“Carro Rei” é projeto cinematográfico brasileiro ousado, mas escorrega em diálogos forçados

Discurso político sobre meio ambiente e tecnologia se destaca na obra de Renata Pinheiro, com uma espécie de Herbie controverso e vingativo

Nos anos 1960, Herbie, protagonista de “Se Meu Fusca Falasse”, fez o maior sucesso por ser um carro com inteligência e sentimentos. No entanto, o carro vivia suas aventuras em corridas e estava longe de ser politicamente ativo. Diferente de Herbie, o “Carro Rei”, sua versão brasileira, dirigida por Renata Pinheiro, e em cartaz no Brasil, tem uma outra configuração: é instigador, faz discurso político e envolve as mulheres de forma empática e sexual.

Grande vencedor do Festival de Gramado 2021, conquistando os Kikitos de Melhor Filme, Melhor Direção de Arte, Melhor Som, Melhor Trilha Sonora, e também do Prêmio Especial do Júri para a atuação de Matheus Nachtergaele, “Carro Rei” chega ao circuito comercial neste mês de julho de 2022.

Com passagem por 30 festivais nacionais e internacionais, o filme lida com o fantástico e o bizarro com um pé na realidade. Constantemente, a narrativa apresenta o conflito entre tecnologia e natureza, evidenciando o que muitas vezes acontece no dia a dia, sem espaço para meio-termo. Na história de “Carro Rei”, ser adepto da tecnologia significa destruir a natureza e ser ligado ao meio ambiente é ter aversão à máquina. Nesse cenário desenhado, de extremos, esboça-se o mundo vive de dualidades do século XXI.

O jovem Uno, interpretado por Luciano Pedro Jr, nome dado pelos seus pais em homenagem ao carro em que ele nasceu a caminho da maternidade, tem o dom de se comunicar com automóveis. Na infância, ele e o carro da família são grandes amigos – até que uma tragédia muda tudo. Uma década depois, Uno, aos 19 anos, tem aversão a automóveis e não quer trabalhar na empresa de táxis da família. É um ciclista apaixonado por natureza e ingressa na faculdade de Agroecologia.

Mas quando uma nova lei na cidade de Caruaru, onde é ambientada a história, tira de circulação os carros com mais de 15 anos de uso, Uno recorre ao velho amigo, abandonado em um ferro-velho, para salvar a família.
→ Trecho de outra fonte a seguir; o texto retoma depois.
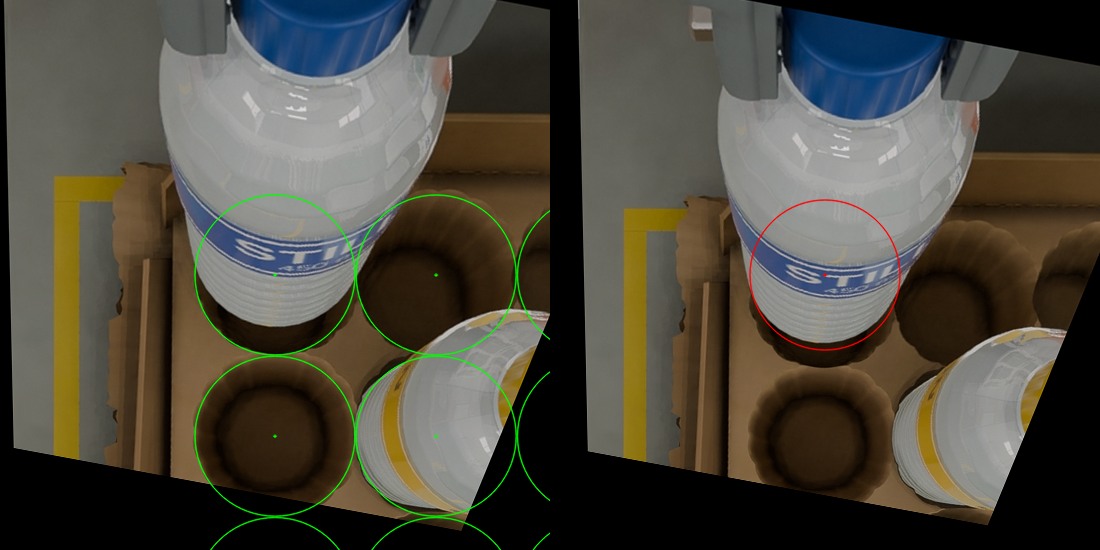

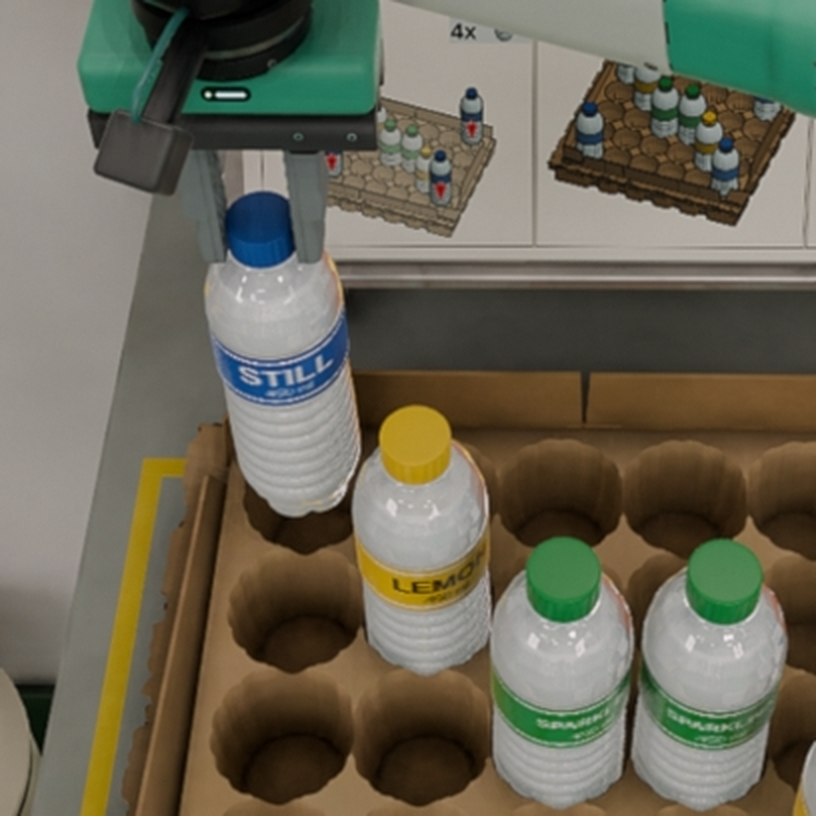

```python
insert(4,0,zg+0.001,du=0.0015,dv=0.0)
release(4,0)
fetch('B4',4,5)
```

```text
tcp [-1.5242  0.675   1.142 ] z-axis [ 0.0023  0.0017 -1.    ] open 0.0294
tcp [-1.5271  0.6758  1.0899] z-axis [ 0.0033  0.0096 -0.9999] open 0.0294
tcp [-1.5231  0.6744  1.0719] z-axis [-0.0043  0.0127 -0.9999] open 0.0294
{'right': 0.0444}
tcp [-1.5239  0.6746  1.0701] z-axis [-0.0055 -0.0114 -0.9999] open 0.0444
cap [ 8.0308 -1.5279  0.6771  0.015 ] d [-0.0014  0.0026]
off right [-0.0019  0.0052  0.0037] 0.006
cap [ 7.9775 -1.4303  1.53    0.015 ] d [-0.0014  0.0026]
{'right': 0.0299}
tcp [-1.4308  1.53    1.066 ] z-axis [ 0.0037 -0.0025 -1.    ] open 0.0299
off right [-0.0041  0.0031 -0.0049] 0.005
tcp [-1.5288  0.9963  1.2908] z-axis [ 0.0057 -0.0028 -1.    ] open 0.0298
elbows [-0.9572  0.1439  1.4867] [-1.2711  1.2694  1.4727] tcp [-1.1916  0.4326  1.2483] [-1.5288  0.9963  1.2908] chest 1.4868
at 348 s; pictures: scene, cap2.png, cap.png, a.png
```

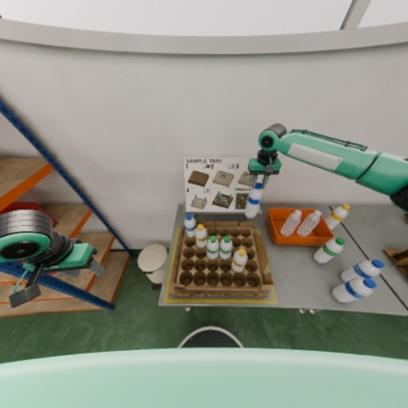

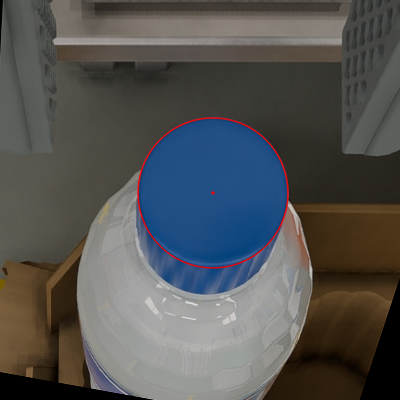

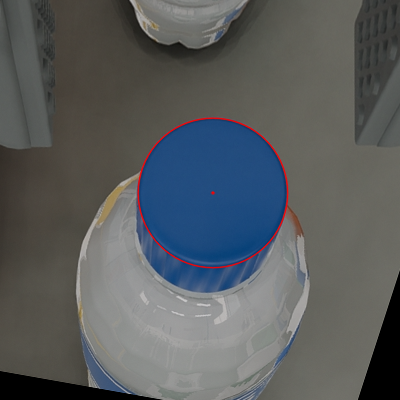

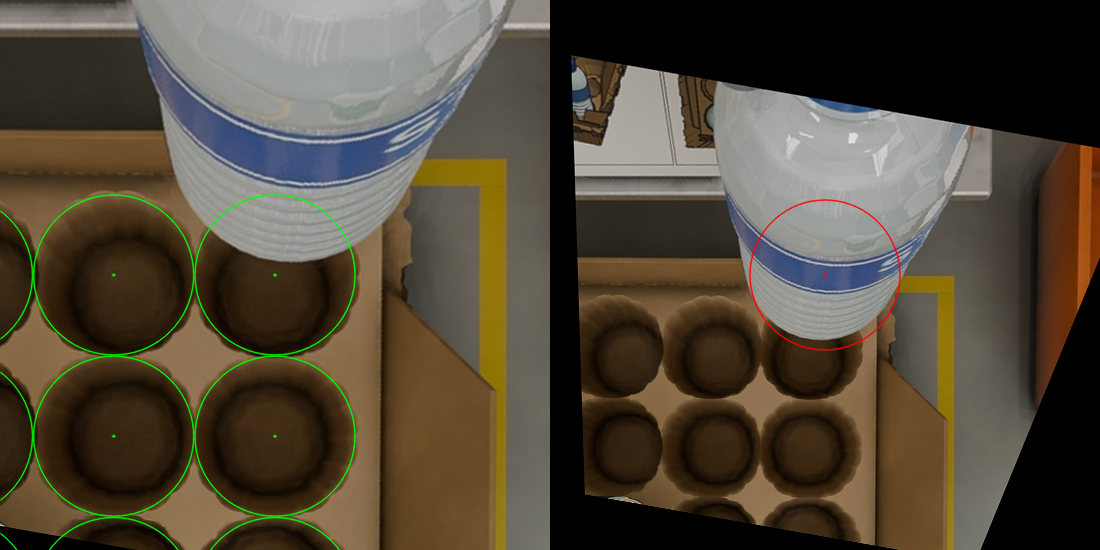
A partir daí, o antigo carro se torna o “Carro Rei” e monta um plano miraculoso para dominar os humanos (pelo menos, os da região).

Entre um plano e outro, ele mostra que sua inteligência artificial vai muito além de falar ou ter sentimentos básicos. Carro Rei instila feromônios mais do que muitos humanos. Prova disso é quando seduz Mercedes, personagem de Jules Elting, e faz amor com ela em tomadas que lembram muito o excelente francês Titane. Detalhe para como a edição e os efeitos visuais são muito bem utilizados na ambientação da cena.

A sequência em que Carro Rei toca o Hino Brasileiro é sintomática e cheia de discurso. Aliás, o filme é político do começo ao fim. Não falo de partidarismo, mas de discurso engajado.

Há que se destacar aqui a atuação visceral de Matheus Nachtergaele, que interpreta o tio de Uno, Zé Macaco, porta-voz e braço direito do “Carro Rei”. O nome do personagem de Nachtergaele é, por assim dizer, uma grande metáfora, por referenciar o rudimentar a serviço do moderno. Sua linguagem corporal também diz muito, evoluindo ao longo da narrativa, mantendo trejeitos rústicos aliados a falas modernas.

Mesmo com tantas qualidades, “Carro Rei” peca nos diálogos. Em primeiro lugar, porque parecem teatrais demais, forçados. Principalmente nas falas de cunho mais político, os personagens parecem estar lendo um texto no papel e não interpretando. São falas com contexto para a narrativa, mas inverossímeis. Em segundo lugar, se alguns diálogos são autoexplicativos demais em outros longas, aqui em “Carro Rei”, falta explicação para muita coisa. Os artefatos criados para comunicação com os carros, por exemplo. Nem a explicação fantástica existe. Eles, simplesmente, surgem, e assim são.

Como o filme tem pouco mais de 90 minutos, alguns detalhes de produção e de roteiro acabam sendo deixados em segundo plano. Mesmo assim, isso não tira a ousadia e a experimentação de “Carro Rei” em investir mais em aspectos técnicos do que tantos outros filmes brasileiros, calcados exclusivamente no argumento.

Cabe ao longa de Renata Pinheiro, ser um caminho aberto para que o cinema de ficção científica no Brasil avance cada vez mais e produza boas peças para o público que vai aos cinemas.